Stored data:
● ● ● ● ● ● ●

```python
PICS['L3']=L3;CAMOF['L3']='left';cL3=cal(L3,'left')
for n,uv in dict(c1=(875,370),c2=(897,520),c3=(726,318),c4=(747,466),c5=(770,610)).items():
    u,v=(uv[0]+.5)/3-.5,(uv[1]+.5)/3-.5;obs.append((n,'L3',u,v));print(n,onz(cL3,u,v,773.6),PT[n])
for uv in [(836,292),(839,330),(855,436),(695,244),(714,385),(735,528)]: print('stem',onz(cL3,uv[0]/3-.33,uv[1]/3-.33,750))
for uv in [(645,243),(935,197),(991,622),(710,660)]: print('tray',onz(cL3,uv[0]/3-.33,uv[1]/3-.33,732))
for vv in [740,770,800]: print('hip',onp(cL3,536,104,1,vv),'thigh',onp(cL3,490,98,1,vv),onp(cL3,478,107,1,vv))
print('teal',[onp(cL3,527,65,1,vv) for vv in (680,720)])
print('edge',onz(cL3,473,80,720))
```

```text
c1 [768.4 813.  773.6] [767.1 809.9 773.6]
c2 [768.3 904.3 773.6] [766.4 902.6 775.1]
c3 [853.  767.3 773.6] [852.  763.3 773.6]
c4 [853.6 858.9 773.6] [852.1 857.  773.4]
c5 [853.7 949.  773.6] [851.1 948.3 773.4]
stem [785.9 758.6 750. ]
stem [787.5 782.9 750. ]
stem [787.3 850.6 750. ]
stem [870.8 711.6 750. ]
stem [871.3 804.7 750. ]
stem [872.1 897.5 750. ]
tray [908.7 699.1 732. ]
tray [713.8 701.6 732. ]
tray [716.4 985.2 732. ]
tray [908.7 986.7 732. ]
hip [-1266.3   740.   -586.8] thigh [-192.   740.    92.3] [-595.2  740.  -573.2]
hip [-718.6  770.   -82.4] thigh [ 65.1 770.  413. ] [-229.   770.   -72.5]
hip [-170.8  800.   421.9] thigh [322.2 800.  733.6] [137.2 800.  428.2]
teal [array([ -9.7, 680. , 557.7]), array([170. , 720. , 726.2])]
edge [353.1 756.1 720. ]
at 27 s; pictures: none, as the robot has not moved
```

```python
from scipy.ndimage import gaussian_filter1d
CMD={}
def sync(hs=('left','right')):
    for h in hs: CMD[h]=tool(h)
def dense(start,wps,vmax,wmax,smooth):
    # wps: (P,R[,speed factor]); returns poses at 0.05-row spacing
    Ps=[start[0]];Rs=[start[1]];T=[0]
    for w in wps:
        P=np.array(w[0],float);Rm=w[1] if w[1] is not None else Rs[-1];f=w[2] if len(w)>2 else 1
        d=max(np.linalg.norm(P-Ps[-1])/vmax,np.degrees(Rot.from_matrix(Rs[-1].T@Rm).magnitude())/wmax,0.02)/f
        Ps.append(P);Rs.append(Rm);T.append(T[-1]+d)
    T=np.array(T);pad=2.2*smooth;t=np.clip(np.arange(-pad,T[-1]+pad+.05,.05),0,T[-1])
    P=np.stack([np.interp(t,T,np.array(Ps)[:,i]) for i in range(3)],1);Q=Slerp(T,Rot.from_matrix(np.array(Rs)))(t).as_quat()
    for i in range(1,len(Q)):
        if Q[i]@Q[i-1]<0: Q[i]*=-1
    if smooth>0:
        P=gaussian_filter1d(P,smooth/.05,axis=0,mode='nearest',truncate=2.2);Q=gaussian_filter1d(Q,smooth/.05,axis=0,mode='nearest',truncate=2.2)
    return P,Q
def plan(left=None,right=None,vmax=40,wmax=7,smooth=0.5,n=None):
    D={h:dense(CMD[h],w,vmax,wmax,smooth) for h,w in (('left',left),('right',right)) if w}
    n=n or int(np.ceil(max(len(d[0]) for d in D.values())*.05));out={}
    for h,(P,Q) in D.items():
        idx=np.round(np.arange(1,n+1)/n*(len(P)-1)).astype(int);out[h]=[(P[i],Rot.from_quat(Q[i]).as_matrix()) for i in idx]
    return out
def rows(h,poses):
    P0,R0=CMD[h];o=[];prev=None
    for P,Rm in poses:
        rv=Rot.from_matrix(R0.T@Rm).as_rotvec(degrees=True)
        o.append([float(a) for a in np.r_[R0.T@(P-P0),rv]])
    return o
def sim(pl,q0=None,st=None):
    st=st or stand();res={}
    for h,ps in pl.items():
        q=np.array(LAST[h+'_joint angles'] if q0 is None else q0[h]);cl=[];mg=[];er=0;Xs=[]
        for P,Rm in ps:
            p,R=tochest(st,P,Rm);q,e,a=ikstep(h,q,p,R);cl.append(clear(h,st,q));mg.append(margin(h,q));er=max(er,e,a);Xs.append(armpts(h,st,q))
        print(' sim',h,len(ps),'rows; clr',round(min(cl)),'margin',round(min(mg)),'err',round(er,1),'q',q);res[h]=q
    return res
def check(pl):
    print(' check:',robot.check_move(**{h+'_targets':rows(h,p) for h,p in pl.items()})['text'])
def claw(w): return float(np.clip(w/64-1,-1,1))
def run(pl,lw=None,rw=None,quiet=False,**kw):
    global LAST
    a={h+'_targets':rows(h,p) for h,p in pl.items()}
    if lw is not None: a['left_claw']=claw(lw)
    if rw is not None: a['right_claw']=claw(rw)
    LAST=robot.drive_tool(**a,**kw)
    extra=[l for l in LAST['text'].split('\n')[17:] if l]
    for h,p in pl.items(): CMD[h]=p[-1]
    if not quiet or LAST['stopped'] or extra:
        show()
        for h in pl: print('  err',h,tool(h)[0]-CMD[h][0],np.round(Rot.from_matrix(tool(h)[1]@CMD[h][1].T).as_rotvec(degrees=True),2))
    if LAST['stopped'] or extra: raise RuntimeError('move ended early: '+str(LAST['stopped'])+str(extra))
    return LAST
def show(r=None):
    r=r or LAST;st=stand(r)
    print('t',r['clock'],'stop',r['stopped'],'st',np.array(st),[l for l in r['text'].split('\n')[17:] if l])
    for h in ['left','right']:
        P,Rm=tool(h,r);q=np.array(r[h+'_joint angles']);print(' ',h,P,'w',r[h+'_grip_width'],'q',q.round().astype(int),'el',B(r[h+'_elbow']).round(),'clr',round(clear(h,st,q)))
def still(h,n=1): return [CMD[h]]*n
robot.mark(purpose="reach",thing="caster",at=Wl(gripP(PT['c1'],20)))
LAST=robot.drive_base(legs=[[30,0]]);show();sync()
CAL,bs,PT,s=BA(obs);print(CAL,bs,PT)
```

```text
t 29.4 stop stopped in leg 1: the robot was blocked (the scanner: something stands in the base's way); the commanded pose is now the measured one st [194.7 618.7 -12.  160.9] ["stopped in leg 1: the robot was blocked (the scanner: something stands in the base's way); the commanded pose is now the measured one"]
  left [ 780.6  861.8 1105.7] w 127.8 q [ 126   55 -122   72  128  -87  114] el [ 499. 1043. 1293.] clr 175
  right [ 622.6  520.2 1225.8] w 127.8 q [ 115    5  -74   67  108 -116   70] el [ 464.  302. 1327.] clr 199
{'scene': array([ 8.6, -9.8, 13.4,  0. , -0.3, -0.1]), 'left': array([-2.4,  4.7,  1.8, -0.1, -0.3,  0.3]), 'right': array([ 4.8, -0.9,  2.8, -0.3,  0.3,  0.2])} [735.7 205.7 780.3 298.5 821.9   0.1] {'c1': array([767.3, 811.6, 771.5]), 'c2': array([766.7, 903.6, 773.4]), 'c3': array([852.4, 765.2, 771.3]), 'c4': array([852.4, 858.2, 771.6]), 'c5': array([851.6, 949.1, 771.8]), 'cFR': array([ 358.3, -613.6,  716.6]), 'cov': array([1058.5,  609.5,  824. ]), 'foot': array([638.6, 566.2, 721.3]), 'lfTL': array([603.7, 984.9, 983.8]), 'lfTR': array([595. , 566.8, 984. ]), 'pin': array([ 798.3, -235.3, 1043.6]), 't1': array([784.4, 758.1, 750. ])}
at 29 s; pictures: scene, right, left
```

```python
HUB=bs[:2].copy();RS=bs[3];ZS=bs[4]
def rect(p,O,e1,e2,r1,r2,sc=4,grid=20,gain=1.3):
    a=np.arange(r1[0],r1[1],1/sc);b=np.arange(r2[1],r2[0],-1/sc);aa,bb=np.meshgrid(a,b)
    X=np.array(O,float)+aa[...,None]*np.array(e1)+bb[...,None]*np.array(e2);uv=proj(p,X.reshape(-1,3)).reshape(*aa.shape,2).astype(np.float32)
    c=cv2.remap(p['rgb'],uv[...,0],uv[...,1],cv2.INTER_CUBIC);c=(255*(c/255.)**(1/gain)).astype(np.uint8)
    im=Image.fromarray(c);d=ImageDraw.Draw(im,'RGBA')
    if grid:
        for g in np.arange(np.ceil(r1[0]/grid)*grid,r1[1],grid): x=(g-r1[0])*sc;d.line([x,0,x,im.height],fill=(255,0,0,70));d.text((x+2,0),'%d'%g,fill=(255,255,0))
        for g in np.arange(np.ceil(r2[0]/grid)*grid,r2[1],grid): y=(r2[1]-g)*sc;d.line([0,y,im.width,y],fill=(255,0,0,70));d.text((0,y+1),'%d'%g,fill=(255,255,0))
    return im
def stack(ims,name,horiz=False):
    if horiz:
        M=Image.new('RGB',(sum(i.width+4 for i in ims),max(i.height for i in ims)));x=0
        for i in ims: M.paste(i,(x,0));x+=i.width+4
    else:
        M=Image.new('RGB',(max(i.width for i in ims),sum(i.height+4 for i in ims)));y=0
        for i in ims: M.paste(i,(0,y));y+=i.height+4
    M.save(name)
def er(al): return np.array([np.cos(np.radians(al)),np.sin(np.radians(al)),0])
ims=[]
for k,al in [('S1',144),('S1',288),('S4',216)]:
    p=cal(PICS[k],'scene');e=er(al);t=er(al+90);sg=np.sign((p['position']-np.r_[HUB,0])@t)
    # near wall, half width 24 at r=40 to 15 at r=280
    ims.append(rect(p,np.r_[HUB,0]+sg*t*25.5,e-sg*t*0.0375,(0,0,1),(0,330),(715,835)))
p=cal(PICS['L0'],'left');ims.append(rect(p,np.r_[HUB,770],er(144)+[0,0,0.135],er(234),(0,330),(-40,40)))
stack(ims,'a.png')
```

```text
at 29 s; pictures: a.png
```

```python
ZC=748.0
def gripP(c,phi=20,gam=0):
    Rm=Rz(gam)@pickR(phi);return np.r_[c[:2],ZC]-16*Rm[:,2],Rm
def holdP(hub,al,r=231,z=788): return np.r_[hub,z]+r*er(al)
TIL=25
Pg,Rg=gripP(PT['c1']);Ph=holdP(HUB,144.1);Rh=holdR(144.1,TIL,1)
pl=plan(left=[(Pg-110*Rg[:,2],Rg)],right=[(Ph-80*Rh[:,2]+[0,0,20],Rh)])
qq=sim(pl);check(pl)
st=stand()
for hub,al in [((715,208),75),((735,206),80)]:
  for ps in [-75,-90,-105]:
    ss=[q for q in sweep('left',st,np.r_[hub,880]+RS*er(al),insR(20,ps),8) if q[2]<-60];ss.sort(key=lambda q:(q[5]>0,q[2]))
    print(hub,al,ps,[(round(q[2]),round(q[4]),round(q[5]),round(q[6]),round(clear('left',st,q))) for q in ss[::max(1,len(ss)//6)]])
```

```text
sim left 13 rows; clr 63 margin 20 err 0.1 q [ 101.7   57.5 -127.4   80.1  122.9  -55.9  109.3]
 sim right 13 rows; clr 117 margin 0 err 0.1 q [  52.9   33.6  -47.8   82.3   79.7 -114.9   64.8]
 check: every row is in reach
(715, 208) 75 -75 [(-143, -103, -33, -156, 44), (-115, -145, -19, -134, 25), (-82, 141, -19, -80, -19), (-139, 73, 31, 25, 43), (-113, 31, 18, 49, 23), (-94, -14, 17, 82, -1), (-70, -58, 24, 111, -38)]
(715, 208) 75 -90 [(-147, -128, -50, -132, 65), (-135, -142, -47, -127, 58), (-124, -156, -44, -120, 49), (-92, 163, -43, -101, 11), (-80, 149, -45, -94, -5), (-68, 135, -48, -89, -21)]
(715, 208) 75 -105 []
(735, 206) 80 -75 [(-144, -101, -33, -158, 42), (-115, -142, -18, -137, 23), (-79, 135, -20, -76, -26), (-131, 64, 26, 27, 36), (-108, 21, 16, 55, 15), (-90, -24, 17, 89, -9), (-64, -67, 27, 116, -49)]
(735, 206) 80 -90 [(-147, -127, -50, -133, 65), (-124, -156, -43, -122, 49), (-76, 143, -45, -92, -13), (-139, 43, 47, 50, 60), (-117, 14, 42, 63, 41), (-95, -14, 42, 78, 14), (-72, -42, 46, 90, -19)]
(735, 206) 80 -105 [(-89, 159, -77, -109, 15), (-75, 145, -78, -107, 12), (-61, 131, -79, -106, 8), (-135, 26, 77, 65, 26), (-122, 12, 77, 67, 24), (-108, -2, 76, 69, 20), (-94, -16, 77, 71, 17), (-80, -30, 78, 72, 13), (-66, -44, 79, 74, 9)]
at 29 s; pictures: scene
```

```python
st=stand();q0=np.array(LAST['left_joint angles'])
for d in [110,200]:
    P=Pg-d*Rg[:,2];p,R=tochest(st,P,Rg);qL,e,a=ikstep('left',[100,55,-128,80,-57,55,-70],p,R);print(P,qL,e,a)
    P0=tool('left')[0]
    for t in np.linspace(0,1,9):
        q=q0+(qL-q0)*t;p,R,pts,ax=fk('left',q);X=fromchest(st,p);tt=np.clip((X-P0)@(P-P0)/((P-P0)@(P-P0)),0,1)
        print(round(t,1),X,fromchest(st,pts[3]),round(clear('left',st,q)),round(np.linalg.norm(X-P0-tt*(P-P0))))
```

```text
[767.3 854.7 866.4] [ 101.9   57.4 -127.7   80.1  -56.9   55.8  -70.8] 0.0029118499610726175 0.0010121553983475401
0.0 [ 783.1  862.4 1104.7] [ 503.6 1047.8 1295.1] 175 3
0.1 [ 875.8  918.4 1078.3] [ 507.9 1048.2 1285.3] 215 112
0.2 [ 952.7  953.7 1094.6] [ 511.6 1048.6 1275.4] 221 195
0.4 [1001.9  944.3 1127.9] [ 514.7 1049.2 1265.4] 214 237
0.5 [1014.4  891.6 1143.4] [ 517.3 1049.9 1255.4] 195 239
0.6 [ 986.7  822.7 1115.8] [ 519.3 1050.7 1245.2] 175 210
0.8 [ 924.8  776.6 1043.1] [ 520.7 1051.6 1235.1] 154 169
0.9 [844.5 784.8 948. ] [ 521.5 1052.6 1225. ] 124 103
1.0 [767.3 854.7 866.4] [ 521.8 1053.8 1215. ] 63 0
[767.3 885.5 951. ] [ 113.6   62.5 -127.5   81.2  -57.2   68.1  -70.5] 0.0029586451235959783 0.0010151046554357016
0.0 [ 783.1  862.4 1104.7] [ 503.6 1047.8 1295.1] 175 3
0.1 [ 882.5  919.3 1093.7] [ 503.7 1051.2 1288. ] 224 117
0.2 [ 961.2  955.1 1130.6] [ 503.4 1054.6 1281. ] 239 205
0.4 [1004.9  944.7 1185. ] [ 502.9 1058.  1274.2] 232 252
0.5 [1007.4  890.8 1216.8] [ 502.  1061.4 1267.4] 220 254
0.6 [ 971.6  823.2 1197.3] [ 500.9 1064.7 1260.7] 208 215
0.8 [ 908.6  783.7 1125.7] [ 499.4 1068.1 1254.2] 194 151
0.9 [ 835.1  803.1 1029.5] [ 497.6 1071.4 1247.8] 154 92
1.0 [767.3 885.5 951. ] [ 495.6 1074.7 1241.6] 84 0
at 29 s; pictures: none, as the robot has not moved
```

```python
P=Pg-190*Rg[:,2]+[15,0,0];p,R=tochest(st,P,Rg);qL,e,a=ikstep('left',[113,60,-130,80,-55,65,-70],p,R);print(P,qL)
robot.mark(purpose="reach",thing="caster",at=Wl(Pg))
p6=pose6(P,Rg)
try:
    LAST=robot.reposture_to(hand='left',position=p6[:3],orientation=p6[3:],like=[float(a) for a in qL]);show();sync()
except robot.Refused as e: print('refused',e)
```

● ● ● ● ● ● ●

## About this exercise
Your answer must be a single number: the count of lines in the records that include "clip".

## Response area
3